248 - Escravização e África: Nos tempos romanos, os escravos eram provenientes dos povos eslavos do entorno do Mar Negro, do Oriente Médio e do Norte da Europa – mas, em 1400, os europeus já haviam parado de escravizar-se mutuamente. A África, todavia, como vimos no Capítulo 6, não fez a transição, como a Europa medieval, da escravidão à servidão. Nos primórdios da era moderna, no Leste Africano, era vibrante o tráfico de escravos, transportados em grande número através do Saara até a Península Arábica. Ademais, os grandes Estados medievais de Mali, Gana e Songhai, na África Ocidental, faziam intenso uso de mão de obra escrava no governo, Exército e agricultura, tendo adotado os modelos organizacionais dos Estados muçulmanos norte-africanos, com os quais mantinham relações comerciais. (...) Foi o desenvolvimento das colônias produtoras de açúcar no Caribe, a partir do princípio do século XVII, que provocou uma escalada extrema do tráfico internacional de escravos e o aumento sem precedentes da importância da escravidão dentro da própria África.

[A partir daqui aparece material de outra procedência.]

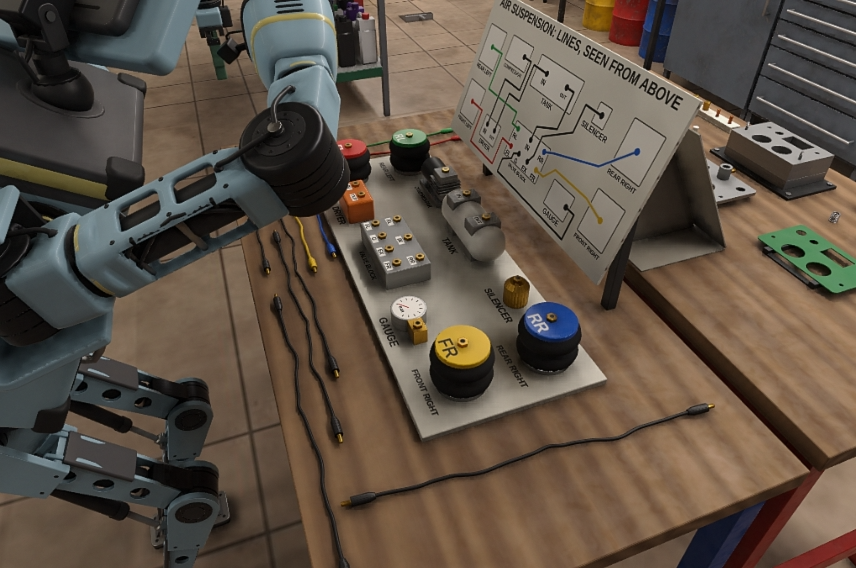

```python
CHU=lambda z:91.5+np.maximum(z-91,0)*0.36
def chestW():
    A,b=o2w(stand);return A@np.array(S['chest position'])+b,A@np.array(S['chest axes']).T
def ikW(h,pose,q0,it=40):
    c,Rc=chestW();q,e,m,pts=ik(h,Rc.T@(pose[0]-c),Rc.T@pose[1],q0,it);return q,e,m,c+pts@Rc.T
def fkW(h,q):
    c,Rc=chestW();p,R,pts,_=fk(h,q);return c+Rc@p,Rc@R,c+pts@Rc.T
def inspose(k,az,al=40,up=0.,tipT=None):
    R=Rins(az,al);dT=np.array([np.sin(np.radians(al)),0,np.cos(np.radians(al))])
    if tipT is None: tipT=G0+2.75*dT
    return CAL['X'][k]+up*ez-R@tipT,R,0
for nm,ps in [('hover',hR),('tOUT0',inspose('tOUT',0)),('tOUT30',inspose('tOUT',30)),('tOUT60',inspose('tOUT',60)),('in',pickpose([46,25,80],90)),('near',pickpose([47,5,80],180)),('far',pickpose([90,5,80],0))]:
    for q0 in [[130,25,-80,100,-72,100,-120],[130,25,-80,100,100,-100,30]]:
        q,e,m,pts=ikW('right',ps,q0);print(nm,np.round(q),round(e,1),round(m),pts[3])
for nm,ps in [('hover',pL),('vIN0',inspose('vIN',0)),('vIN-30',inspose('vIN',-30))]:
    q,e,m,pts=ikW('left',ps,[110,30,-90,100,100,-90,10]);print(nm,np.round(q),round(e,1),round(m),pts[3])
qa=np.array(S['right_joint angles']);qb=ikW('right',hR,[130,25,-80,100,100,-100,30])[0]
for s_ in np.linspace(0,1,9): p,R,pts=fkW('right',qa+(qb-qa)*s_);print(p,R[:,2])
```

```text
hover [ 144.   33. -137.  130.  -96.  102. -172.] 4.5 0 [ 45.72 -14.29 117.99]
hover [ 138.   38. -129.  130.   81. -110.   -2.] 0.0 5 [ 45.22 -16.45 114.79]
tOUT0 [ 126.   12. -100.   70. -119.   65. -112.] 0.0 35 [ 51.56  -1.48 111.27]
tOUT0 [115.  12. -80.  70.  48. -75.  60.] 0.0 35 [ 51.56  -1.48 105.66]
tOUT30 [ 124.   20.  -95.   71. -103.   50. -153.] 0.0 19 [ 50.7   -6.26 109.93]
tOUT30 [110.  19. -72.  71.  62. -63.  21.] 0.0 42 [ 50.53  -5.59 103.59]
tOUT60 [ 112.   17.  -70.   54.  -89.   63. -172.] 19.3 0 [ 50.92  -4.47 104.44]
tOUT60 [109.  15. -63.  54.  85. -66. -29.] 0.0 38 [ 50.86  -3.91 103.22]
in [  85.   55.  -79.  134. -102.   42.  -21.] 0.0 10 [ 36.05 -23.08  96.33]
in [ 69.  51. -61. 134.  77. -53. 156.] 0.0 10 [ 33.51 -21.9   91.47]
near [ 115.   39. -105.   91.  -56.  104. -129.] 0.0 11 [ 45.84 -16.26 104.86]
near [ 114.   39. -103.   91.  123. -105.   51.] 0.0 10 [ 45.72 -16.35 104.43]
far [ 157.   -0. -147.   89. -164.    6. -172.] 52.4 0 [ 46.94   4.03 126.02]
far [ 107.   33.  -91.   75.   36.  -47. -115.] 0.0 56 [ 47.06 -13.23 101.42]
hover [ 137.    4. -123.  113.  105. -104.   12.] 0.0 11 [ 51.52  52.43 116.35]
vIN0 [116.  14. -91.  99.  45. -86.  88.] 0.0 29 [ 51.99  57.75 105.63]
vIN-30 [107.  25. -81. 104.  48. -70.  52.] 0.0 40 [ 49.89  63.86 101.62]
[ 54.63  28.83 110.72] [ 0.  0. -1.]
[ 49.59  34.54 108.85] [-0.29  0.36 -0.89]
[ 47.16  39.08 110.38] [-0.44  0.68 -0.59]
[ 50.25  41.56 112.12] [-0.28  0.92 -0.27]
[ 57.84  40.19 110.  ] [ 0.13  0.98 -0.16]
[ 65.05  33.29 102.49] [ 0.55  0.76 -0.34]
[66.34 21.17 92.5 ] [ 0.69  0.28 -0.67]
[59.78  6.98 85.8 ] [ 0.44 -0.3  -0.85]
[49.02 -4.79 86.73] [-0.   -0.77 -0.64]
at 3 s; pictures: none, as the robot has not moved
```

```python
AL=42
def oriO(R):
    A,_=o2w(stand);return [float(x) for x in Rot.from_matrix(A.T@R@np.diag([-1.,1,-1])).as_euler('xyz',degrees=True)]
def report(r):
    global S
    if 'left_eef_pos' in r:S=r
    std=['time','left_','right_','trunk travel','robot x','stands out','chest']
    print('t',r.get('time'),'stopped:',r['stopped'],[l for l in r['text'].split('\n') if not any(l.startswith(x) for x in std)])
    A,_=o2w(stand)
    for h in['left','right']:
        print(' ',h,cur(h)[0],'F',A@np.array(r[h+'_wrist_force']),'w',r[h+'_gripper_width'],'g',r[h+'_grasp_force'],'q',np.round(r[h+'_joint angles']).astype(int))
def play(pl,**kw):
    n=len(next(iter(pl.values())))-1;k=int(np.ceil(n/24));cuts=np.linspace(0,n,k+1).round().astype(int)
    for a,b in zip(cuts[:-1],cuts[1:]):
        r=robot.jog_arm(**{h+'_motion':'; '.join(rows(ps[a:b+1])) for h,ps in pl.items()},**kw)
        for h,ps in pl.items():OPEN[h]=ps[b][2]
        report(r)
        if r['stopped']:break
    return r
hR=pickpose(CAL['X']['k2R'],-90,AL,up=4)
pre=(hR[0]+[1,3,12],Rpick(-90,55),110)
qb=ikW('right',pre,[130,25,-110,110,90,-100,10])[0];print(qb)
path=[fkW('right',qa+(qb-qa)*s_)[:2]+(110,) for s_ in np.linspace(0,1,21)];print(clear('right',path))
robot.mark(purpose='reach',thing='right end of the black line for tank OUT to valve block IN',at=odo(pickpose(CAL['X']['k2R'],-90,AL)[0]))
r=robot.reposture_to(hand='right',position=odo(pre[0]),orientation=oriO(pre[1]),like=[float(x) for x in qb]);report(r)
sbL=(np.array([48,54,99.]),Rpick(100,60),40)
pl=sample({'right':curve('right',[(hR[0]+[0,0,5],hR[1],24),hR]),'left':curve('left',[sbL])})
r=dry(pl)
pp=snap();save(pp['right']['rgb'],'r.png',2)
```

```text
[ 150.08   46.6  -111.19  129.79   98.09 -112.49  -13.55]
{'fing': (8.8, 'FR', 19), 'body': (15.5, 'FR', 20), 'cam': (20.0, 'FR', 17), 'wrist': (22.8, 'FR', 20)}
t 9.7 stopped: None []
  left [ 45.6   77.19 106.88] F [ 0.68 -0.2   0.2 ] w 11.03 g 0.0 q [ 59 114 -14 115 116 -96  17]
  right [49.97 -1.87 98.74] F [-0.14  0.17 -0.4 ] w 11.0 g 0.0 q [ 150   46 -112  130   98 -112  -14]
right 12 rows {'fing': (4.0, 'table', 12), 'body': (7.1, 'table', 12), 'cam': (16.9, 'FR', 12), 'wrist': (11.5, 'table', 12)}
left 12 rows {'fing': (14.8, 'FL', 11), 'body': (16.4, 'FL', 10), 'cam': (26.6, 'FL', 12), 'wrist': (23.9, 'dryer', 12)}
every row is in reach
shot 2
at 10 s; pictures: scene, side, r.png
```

249 - ...No Século XVI, o tráfico "transsaariano" ainda era mais volumoso que o atlântico. No século seguinte isso se inverteu completamente e o atlântico passou a ter quase o triplo. Por volta de 1.350.000 africanos foram vendidos como escravos no comércio atlântico, sendo enviados, em sua maioria, para as Américas. (...) O século XVIII assistiu a outro salto abrupto, com aproximadamente 6 milhões de escravos mandados para o outro lado do Atlântico e talvez 700 mil atravessando o Saara.
250 - ...A maioria dos escravos deportados para as Américas consistia em prisioneiros de guerra que eram levados até o litoral. O recrudescimento dos conflitos foi alimentado pela gigantesca importação de armas e munição, que os europeus trocavam por escravos. Em 1730, cerca de 180 mil armas eram importadas todos os anos só no litoral oeste do continente; entre 1750 e princípios do século XIX, só os britânicos venderam entre 283 mil e 394 mil armas por ano. Deu mais exemplos depois. Sul do continente, etc.
251 - Qual era o contexto político geral do continente? A maioria dos Estados era de pequena escala, com a terra e os recursos sob o controle de chefes tribais, talvez reis. Muitos, como mostramos no caso da Somália, não contavam com absolutamente nenhuma estrutura de autoridade política hierárquica. O tráfico de escravos pôs em andamento dois processos políticos adversos. Primeiro, diversos Estados, a princípio, tornaram-se mais absolutistas, organizando-se em função de um único objetivo: escravizar e vender os demais para os traficantes europeus. Segundo, em consequência, mas, paradoxalmente em oposição ao primeiro, a beligerância incessante e a escravidão acabaram destruindo por completo qualquer tipo de ordem e autoridade estatal legítima porventura existente na África subsaariana. Além das guerras, os escravos também eram sequestrados e capturados em ataques de surpresa, de menor escala. A lei também se converteu em instrumento de escravização. Qualquer que fosse o crime cometido, a pena seria a escravidão.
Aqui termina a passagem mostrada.